3. Database Routing & Isolation → Based on the tenant identifier, the system dynamically connects to the appropriate database (e.g., Delhi Database, Uttar Pradesh Database, etc.) stored on AWS RDS. This ensures strict data separation, preventing cross-state data access.
4. Centralized Application Layer → The Lighthouse platform maintains one unified codebase for all states, streamlining development, maintenance, and feature rollouts without redundant deployments.
5. Scalable Multi-Tenant Infrastructure → As more states onboard, additional tenant databases can be seamlessly added without disrupting the existing system, making it scalable, cost-efficient, and easy to maintain.
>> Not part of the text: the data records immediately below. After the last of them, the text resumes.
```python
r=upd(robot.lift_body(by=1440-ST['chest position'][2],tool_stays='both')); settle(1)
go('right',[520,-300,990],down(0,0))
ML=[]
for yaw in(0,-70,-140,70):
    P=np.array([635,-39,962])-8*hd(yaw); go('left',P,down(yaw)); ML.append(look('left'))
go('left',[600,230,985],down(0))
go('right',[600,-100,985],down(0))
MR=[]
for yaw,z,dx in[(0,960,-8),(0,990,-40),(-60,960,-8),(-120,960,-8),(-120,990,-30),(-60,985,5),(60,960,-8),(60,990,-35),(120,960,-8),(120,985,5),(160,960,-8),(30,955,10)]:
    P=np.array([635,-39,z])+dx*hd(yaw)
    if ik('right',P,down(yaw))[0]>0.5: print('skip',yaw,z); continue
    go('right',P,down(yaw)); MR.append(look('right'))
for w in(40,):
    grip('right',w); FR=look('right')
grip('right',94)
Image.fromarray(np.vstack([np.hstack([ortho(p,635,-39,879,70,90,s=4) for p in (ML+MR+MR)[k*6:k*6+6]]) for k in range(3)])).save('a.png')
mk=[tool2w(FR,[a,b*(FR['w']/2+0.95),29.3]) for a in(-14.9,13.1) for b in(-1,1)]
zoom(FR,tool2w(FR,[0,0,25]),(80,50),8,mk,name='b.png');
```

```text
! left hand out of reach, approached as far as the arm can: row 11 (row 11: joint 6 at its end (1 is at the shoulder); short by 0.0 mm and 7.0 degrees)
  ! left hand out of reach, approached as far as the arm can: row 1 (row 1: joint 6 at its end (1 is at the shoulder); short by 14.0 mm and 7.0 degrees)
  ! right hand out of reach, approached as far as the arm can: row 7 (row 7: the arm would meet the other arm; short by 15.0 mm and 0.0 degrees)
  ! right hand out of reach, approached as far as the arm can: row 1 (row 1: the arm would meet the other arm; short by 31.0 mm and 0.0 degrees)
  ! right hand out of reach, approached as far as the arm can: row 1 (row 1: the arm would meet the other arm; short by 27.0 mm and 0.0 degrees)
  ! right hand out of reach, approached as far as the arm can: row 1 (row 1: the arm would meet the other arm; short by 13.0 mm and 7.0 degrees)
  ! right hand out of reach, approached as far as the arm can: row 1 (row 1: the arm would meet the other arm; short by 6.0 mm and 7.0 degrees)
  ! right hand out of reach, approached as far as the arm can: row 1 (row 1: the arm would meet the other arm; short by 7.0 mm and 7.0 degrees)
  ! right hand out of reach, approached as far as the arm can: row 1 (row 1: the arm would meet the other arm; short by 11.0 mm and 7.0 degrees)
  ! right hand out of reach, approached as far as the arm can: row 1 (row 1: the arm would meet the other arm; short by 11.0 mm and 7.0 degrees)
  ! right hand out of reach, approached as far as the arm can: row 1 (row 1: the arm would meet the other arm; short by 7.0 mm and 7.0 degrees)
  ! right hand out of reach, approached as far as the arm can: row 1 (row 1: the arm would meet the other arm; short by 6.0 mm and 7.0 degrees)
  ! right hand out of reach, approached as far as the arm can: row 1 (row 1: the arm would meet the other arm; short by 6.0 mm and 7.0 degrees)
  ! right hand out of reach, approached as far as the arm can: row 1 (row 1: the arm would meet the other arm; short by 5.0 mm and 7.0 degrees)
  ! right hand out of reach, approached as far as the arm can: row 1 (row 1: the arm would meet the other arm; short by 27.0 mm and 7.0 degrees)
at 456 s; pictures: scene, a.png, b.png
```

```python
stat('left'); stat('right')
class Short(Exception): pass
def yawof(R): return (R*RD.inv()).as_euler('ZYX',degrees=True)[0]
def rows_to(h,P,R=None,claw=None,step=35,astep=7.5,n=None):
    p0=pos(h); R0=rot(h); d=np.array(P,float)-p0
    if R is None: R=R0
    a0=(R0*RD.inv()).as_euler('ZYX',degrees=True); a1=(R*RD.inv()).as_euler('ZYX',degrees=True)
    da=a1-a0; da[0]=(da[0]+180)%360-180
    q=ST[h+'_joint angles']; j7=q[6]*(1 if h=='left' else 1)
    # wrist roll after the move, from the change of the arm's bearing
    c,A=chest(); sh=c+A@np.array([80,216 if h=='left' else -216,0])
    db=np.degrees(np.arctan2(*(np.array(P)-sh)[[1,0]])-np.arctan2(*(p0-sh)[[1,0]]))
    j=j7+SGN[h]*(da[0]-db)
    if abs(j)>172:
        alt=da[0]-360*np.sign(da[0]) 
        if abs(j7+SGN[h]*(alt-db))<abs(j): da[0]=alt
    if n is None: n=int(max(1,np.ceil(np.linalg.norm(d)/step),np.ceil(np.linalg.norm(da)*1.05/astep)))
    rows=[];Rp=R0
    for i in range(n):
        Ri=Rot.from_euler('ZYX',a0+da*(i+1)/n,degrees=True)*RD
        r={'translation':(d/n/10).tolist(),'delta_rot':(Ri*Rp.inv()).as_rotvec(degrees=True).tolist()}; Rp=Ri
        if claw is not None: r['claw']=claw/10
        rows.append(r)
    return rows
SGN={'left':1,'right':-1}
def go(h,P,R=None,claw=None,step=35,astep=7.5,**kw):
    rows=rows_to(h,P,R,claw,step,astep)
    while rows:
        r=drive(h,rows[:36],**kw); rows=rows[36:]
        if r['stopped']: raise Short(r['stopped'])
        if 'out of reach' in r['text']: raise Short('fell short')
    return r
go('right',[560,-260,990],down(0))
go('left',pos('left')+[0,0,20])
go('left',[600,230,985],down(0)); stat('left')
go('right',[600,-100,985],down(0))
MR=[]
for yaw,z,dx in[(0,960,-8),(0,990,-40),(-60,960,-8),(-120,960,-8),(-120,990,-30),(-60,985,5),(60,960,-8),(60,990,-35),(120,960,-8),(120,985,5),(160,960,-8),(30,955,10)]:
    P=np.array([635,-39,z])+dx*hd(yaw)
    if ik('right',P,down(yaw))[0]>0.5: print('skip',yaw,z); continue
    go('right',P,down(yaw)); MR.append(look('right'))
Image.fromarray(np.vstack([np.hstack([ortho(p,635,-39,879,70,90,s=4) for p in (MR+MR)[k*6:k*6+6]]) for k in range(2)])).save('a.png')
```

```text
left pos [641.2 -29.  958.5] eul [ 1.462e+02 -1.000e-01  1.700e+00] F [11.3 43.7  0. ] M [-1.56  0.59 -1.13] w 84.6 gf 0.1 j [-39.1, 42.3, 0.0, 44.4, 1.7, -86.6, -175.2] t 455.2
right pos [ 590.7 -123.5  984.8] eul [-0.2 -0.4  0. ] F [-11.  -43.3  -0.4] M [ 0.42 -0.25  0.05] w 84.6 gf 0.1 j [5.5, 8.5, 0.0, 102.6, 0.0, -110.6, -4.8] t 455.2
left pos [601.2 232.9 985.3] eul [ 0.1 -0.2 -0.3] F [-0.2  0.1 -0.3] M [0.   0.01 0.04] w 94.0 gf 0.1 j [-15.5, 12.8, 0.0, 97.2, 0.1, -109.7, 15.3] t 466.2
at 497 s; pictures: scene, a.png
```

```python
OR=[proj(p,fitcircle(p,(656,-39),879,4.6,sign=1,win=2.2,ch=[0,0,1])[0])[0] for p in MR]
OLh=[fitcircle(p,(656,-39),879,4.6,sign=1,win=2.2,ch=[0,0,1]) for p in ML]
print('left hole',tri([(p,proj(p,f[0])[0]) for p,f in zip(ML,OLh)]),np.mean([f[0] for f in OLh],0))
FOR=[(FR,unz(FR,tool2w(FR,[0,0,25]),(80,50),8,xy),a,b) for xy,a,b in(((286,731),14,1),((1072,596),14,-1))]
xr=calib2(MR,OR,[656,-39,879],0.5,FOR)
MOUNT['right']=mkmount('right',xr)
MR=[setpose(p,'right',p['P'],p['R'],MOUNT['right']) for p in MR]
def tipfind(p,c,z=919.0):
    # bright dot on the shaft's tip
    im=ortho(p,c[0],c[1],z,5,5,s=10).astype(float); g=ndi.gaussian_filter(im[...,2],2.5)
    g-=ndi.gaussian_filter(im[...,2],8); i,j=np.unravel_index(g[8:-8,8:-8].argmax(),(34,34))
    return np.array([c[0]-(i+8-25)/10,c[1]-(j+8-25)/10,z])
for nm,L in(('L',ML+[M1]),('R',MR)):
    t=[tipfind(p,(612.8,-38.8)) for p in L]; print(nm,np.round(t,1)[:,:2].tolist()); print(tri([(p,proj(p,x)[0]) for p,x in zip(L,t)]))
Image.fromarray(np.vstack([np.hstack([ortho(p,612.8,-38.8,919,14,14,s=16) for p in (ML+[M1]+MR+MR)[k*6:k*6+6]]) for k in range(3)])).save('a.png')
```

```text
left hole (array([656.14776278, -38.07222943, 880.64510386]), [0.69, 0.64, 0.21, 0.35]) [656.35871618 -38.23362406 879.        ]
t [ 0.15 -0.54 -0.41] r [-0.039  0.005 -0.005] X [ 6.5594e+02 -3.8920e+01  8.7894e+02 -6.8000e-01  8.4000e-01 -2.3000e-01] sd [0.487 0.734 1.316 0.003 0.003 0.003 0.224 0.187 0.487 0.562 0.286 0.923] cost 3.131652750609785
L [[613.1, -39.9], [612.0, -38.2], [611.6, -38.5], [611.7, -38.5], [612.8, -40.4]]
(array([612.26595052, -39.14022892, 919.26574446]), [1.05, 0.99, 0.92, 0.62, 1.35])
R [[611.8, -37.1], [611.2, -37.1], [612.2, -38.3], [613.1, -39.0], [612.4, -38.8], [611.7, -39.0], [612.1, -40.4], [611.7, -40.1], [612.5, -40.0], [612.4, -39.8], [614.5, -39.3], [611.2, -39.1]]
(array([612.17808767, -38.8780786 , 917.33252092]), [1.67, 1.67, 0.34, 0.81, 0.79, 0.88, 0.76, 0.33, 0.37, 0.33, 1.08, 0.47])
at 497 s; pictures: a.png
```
By implementing this multi-tenant architecture, Lighthouse became a future-ready, scalable, and secure platform, capable of handling multi-state vocational education programs with minimal infrastructure complexity.

Key Achievements

• 50% Reduction in Operational Costs → With the multi-tenant model, adding a new state now only requires tenant setup, significantly reducing time, cost, and infrastructure overhead.
• Performance Optimization → Upgraded to .NET latest framework and Angular for faster response times.
• Faster Bug Fixes & Feature Rollouts → Single codebase enables simultaneous updates for all states.
• Reduction in Infrastructure Costs → Moving from EC2-based hosting to AWS RDS multi-tenant databases.
• Seamless Onboarding of New States → New state setup is now automated and efficient.
• Data Privacy & Compliance → Each state’s database is isolated, meeting government security requirements.

Role & Impact

As the Engineering Manager, I led the transition from a single-tenant to a multi-tenant architecture, ensuring scalability, efficiency, and cost reduction while maintaining state-wise data isolation and compliance. I collaborated with state government officials, technology teams, and stakeholders to design a future-ready infrastructure for Lighthouse.

Key Skills Demonstrated

• Multi-Tenant System Architecture (Database-Per-Tenant Model)
• Cloud Infrastructure Management (AWS RDS, EC2, Cost Optimization)
• Backend & Frontend Optimization (.NET, Angular, Performance Tuning)
• Data Security & Compliance (State-Wise Data Isolation, Governance)
• Scalability & Performance Engineering (Query Optimization, Load Handling)
• Database Management & Query Optimization (Efficient Data Processing)
• Team Management & Leadership (Engineering, DevOps, Cross-Functional Collaboration)
• Stakeholder & Technical Communication (Govt Officials, Developers, Policy Alignment)
• Project & Change Management (Seamless Transition, Risk Mitigation)
• Feature Rollout & Deployment Strategy (CI/CD, Release Management)

This strategic transformation has positioned Lighthouse as a scalable, efficient, and future-ready vocational education platform, capable of handling multi-state deployments with minimal operational overhead.